Voters express frustration ahead of Argentina primary election

Triple-digit inflation and the killing of an 11-year-old girl have stoked frustration with the political establishment.

A defaced election poster
Graffiti covers the faces of presidential hopeful Sergio Massa and his running mate Agustín Rossi on an advertisement posted in Buenos Aires, Argentina [Natacha Pisarenko/AP Photo]

Experts are predicting low voter turnout in advance of primary elections in Argentina this weekend, as the country struggles under the weight of triple-digit inflation.

The primary vote, set to take place on Sunday, will finalise the candidates set to face off in the October general election and serve as a bellwether for the sentiments of voters, many of whom remain undecided.

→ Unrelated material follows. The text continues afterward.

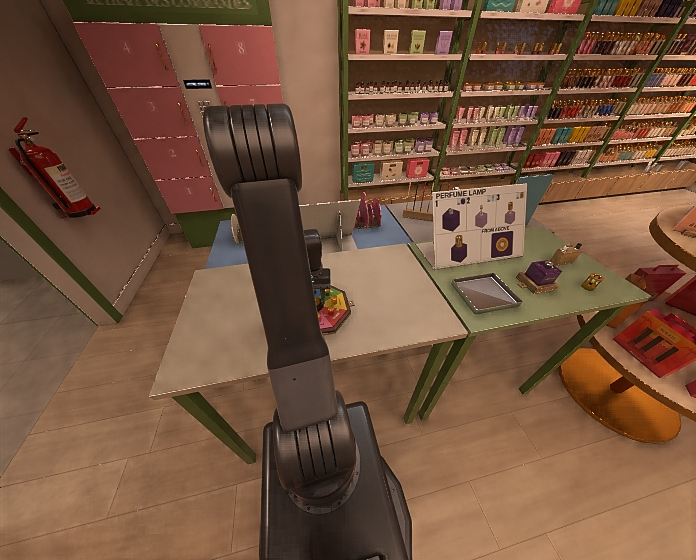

“I still don’t know who I’m going to vote for, and I think we’re all in the same position. No one votes for ideas or political affinity any more. It’s all a punishment vote,” Cristian Guardo, a supervisor at a food company, told the news outlet Reuters.

Voting is compulsory in Argentina for all citizens between the ages of 18 and 70, but public opinion polls suggest apathy is high going into the primaries. While voters remain tepid about the candidates, the economy and crime have emerged as key campaign issues.

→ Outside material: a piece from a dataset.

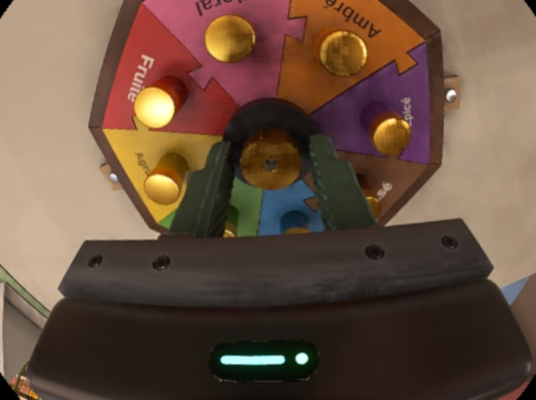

Jockeying for the presidency

In April, centre-left President Alberto Fernandez announced he would not seek reelection, after a four-year term that spanned the COVID-19 pandemic, skyrocketing inflation and numerous scandals, including a spat with the Supreme Court.

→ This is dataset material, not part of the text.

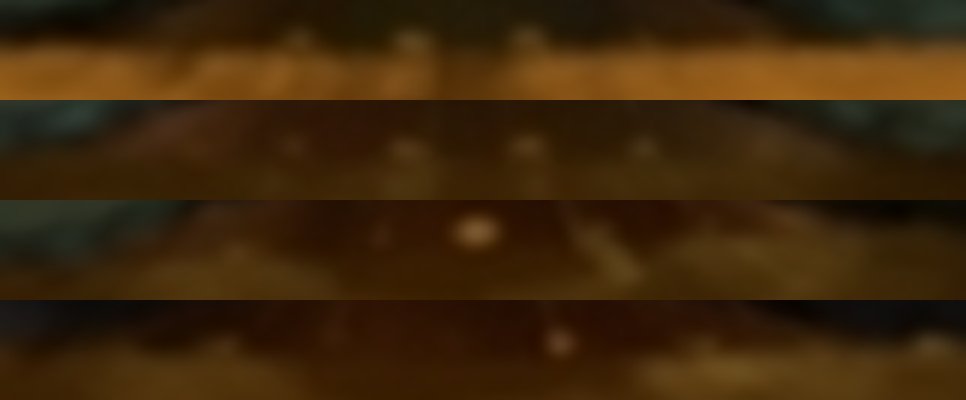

That decision has put the presidency up for grabs, and Sunday’s primaries will narrow the slate of hopefuls. Economy Minister Sergio Massa, a centrist, is leading the race to replace Fernandez as the candidate for the governing Peronist coalition, now called “Union por la Patria” or “Union for the Homeland”.

But if Massa wins the nomination, he will face stiff competition from the conservative opposition bloc, called “Juntos por el Cambio” or “Together for Change”.

Two main contenders are seeking to emerge as the conservative candidate on Sunday: former Security Minister Patricia Bullrich and the more moderate Horacio Rodríguez Larreta, who serves as mayor of the capital city Buenos Aires.

Then there is the libertarian dark horse, economist Javier Milei, who is seen as riding a crest of discontent with the two main political coalitions.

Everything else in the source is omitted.